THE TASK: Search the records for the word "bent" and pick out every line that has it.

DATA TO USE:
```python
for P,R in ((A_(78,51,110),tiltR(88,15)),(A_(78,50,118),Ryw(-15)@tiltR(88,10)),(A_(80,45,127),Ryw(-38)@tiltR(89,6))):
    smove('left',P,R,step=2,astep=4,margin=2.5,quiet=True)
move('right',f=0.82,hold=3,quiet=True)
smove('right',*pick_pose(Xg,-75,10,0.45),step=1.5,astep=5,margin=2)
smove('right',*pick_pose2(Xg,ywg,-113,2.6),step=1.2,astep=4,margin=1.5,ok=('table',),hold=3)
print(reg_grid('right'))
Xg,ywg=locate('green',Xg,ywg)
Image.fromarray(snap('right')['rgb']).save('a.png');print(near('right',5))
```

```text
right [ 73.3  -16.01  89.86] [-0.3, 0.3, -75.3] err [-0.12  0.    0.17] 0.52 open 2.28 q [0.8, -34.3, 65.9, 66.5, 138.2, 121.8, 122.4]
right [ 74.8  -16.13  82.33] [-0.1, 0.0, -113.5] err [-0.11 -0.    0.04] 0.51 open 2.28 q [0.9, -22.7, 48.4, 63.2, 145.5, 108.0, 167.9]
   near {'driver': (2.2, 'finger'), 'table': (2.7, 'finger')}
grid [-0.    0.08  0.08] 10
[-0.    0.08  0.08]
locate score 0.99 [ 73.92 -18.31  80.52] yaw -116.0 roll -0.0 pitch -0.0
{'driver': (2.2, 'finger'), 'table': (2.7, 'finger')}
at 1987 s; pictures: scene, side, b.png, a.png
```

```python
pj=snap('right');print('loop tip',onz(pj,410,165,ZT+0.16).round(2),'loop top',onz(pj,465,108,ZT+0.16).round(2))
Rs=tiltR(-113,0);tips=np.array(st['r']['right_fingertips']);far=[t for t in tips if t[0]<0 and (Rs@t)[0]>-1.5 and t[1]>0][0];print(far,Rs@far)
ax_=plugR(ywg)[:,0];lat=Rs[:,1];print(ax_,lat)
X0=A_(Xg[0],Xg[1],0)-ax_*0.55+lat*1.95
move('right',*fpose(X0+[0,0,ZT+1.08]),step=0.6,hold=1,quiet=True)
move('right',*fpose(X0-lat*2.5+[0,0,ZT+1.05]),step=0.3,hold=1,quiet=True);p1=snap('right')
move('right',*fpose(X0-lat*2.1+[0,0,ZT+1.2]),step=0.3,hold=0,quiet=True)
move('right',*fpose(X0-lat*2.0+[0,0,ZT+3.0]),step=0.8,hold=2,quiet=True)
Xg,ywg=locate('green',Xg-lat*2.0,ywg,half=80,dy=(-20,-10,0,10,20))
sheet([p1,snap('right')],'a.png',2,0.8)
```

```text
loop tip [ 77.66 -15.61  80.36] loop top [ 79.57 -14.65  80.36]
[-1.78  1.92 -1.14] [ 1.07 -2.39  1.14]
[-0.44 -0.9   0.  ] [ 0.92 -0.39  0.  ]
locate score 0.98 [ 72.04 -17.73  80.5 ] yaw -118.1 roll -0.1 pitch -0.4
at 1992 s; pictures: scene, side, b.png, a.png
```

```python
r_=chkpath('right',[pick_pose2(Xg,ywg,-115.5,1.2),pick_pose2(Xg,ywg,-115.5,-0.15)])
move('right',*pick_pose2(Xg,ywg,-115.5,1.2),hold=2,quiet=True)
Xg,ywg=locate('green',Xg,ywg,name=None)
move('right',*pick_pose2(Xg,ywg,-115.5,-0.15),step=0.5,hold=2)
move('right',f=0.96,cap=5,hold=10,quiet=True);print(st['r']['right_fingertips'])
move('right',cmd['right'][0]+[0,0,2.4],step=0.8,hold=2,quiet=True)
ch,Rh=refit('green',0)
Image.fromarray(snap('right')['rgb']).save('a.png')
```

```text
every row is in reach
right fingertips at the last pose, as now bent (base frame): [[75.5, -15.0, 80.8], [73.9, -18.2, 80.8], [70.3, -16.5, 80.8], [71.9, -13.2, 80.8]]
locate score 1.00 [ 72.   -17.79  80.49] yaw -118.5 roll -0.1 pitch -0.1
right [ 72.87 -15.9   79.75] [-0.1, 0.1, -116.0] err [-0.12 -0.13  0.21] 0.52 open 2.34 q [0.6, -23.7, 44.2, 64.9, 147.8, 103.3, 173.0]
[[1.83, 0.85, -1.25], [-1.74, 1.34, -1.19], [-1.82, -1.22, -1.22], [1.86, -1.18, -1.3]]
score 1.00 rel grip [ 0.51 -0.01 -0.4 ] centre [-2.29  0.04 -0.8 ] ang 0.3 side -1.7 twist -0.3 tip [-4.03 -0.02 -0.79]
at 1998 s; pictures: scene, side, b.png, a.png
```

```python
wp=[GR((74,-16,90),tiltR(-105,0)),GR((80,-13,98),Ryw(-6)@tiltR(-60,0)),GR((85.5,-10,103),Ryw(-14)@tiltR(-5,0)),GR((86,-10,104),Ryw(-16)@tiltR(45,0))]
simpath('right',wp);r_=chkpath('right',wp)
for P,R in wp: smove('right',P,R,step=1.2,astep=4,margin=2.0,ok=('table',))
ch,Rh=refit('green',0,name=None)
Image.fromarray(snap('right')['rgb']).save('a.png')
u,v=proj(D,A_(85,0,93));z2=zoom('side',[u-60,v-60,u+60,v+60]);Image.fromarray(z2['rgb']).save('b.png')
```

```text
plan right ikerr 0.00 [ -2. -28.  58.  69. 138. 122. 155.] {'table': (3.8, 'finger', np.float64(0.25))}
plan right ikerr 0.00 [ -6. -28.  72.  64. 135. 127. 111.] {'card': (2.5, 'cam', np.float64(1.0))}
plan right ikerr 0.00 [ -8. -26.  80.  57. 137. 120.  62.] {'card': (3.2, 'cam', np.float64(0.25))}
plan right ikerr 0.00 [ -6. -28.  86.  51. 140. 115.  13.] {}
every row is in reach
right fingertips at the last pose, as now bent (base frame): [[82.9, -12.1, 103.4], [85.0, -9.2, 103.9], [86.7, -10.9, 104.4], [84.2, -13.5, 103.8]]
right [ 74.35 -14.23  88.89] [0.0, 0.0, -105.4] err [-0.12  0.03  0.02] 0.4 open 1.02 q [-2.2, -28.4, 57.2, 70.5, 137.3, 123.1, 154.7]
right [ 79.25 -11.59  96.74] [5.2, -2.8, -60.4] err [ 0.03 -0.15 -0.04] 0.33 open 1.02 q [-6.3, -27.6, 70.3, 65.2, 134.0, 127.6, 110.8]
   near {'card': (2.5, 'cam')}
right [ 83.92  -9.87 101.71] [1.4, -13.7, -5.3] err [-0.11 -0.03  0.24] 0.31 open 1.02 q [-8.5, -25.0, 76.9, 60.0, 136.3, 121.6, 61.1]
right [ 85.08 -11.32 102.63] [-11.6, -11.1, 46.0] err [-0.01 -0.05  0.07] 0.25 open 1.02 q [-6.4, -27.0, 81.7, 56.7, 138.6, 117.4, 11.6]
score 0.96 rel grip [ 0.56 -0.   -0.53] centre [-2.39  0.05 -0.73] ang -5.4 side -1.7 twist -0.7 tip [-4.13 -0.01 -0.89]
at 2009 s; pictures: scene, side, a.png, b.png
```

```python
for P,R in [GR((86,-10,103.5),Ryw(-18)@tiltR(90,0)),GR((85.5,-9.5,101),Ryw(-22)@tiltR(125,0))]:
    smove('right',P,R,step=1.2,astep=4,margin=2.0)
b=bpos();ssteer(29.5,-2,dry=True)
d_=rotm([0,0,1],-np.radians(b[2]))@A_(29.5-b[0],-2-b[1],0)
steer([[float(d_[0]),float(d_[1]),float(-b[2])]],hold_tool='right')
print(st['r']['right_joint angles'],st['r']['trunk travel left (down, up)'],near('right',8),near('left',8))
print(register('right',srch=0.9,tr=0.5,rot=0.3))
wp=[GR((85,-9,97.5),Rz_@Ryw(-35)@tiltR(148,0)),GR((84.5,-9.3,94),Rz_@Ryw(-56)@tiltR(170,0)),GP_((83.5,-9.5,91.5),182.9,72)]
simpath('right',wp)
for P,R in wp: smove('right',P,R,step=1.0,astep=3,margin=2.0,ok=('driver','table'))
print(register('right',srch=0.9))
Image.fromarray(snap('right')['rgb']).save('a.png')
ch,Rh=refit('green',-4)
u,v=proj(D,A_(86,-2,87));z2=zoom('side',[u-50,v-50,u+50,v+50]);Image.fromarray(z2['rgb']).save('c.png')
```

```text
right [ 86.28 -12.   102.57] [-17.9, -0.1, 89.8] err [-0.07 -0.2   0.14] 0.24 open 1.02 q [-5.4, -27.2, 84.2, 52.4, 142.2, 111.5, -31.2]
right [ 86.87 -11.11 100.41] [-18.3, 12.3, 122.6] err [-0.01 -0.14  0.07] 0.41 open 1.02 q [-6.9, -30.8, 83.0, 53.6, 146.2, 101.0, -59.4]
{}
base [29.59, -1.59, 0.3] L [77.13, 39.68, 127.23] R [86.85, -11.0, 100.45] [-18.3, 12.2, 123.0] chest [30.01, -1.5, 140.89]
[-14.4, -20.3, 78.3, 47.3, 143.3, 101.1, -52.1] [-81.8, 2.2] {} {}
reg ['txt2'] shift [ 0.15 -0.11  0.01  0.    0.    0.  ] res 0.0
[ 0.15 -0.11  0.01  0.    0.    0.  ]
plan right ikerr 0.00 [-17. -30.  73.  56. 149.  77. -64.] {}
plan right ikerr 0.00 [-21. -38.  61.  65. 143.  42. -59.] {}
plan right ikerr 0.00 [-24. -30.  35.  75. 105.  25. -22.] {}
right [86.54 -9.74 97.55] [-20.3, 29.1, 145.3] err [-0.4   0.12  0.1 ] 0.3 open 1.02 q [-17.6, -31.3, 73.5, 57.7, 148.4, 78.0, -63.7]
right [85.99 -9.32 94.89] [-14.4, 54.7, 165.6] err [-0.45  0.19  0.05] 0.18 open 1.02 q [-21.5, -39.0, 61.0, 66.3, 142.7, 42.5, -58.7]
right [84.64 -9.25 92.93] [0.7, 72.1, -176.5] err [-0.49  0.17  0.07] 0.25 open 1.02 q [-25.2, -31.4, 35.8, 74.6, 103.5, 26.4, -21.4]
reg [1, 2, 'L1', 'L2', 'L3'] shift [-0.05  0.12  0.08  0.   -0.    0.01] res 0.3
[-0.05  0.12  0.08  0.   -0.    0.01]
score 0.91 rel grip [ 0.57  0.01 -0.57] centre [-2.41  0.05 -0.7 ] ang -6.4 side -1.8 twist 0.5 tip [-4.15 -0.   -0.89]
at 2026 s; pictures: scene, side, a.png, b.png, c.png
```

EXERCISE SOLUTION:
right fingertips at the last pose, as now bent (base frame): [[75.5, -15.0, 80.8], [73.9, -18.2, 80.8], [70.3, -16.5, 80.8], [71.9, -13.2, 80.8]]
right fingertips at the last pose, as now bent (base frame): [[82.9, -12.1, 103.4], [85.0, -9.2, 103.9], [86.7, -10.9, 104.4], [84.2, -13.5, 103.8]]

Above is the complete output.